I didn’t see anything in the actual article - just the headline, that said they sold any shares without permission; in fact it says repeatedly users could sell their shares, and they only restricted the ability to buy.
I don’t use robinhood, but I don’t see the problem here.
There were multiple reports yesterday stating that Robinhood was selling their stock at around the $118 mark. Not sure the validity but there were screenshots of the emails from Robinhood.
Google deleted all of the bad reviews
Well in that case let us undelete some
Both have an estimated net worth of about $1 billion, thanks to their stakes in Robinhood, which is valued at $11.7 billion.
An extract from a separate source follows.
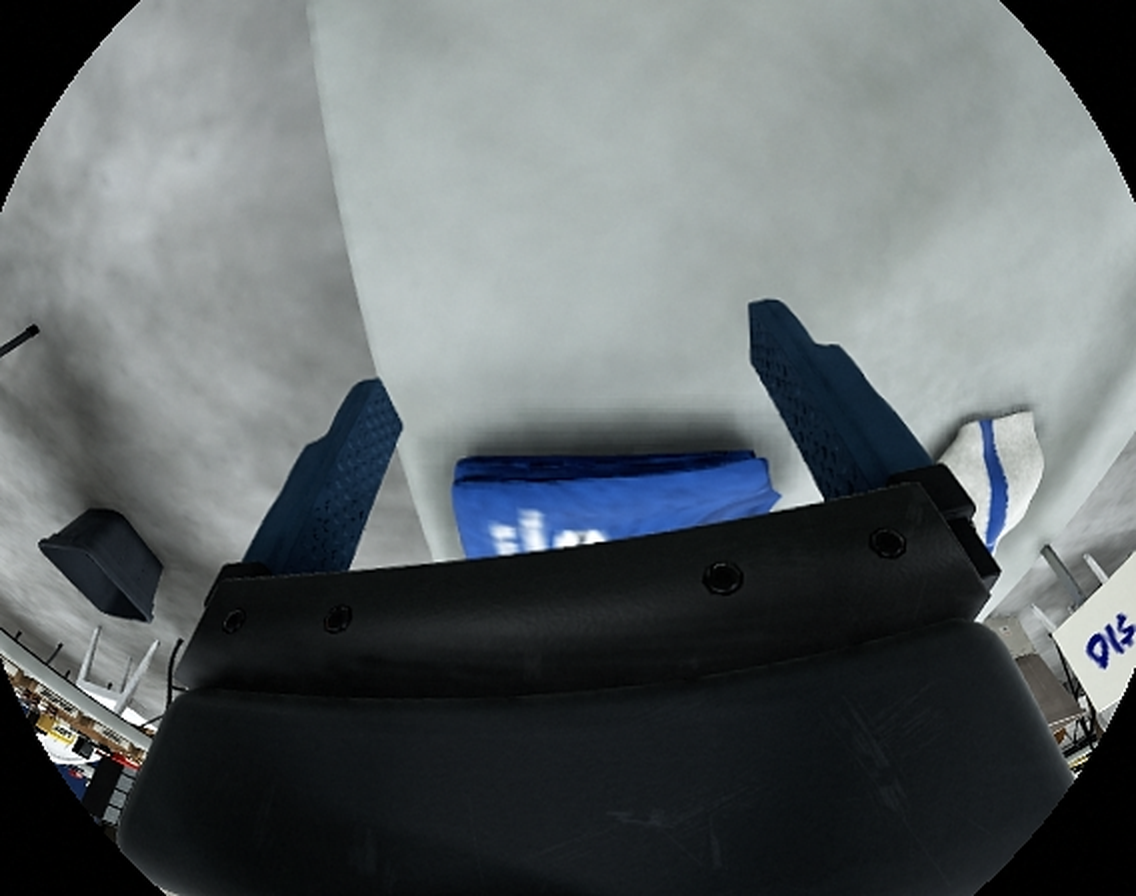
Last month, the SEC ruled that Robinhood had misled its customers about how it was paid by Wall Street firms
for passing along customer trades and that the start-up had made money at the expense of its customers.
Robinhood agreed to pay a $65 million fine
to settle the charges, without admitting or denying guilt.
Yup that showed em.
Wait until Amazon buys them and class action them into the dirt.
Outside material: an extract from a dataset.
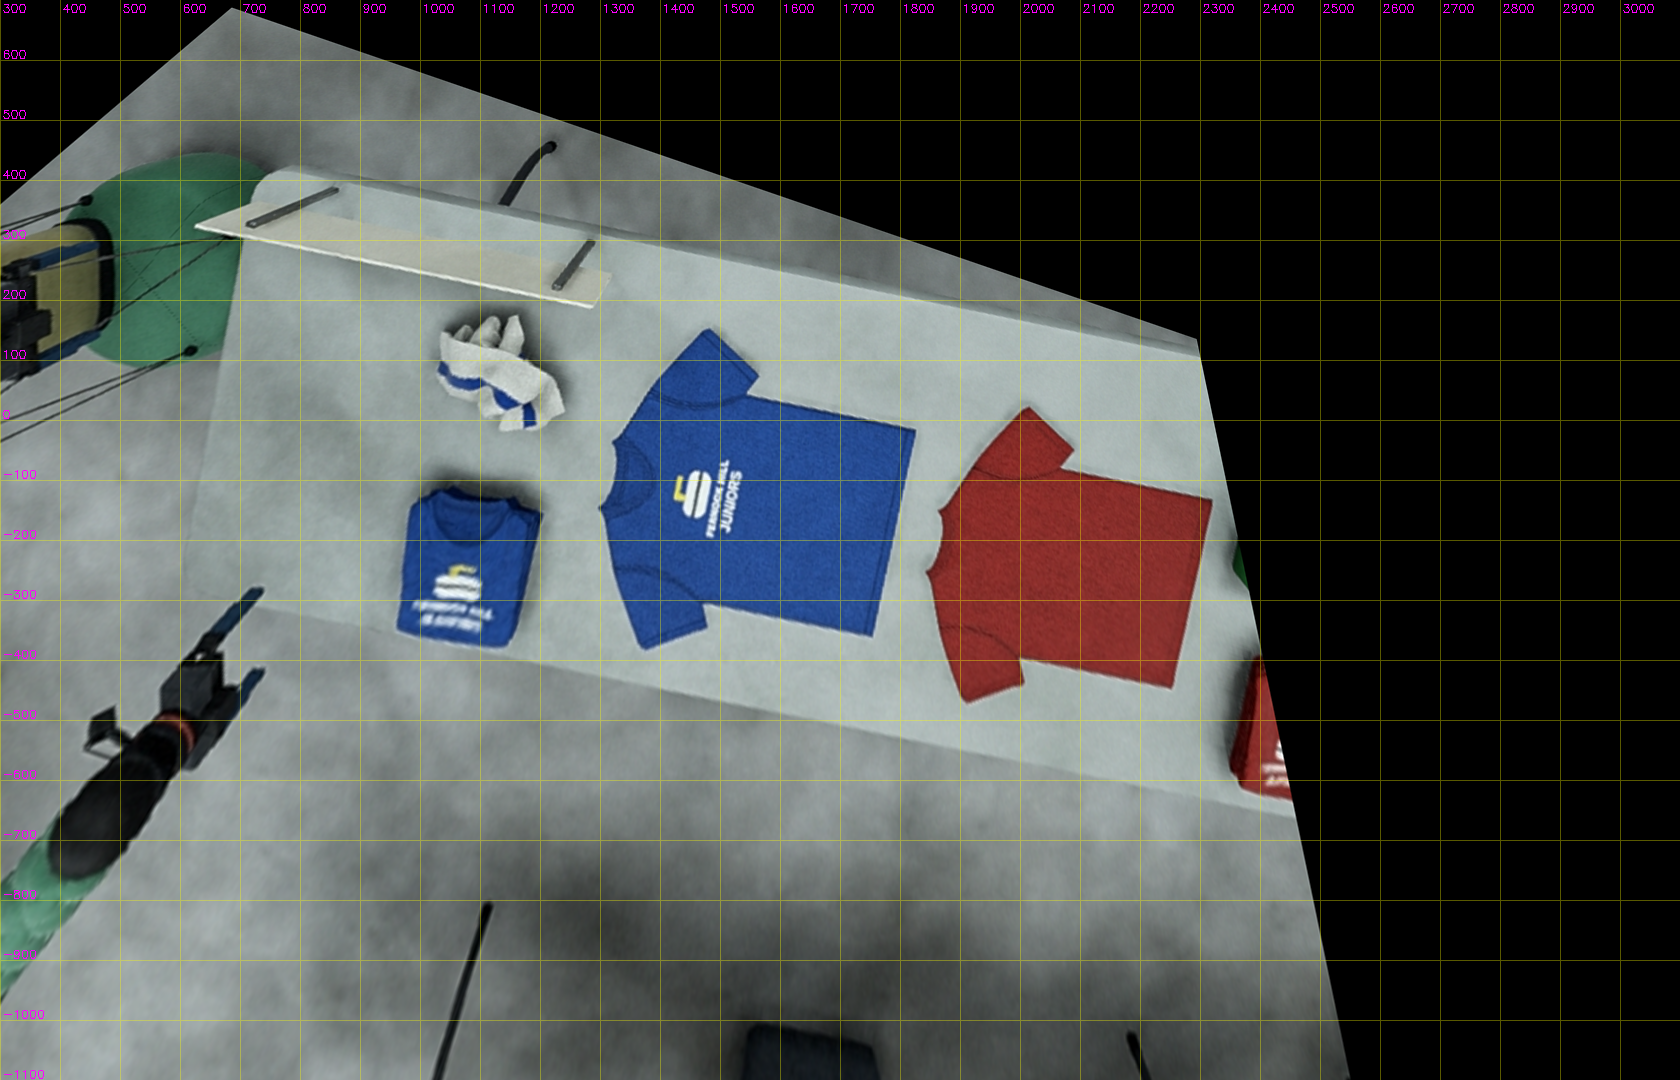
I had one of my biggest trades of all time ‘broken’ once. I was long a whole bunch of e-mini Russell futures when a fat fingered trade (that’s what they called them) went thru that jumped me up into sky high territory. Then the market shut down and I couldn’t sell them. When the market reopened it was like the trade had never happened....thanks to the SEC who broke all the trades around that time.
IF they bought on margin, I’m sure there is wiggle room in the crappy ‘click through’ agreements for using their app, IF the client didn’t have enough banked on hand to cover any call.
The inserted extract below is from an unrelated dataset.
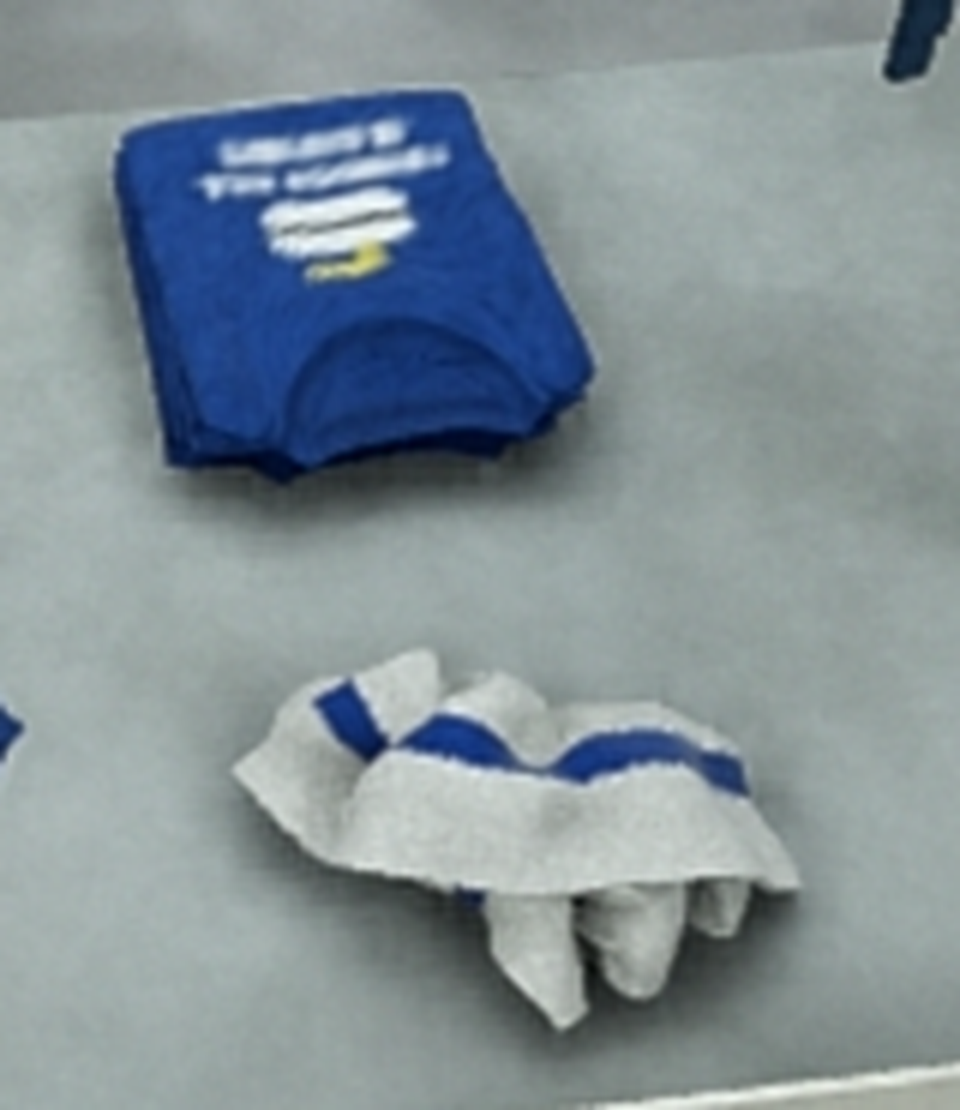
IF, however, the traders had just bought the stock outright, and Robinhood sold it from under them without permission, they are likely in trouble from a legal standpoint, at least in theory. I would assume they (RH) know that the slap on the wrist they are likely to get from the government will be less than whatever compensation they are going to get to cover the shorters. I’m sure it’s simply a risk-reward calculation on their part.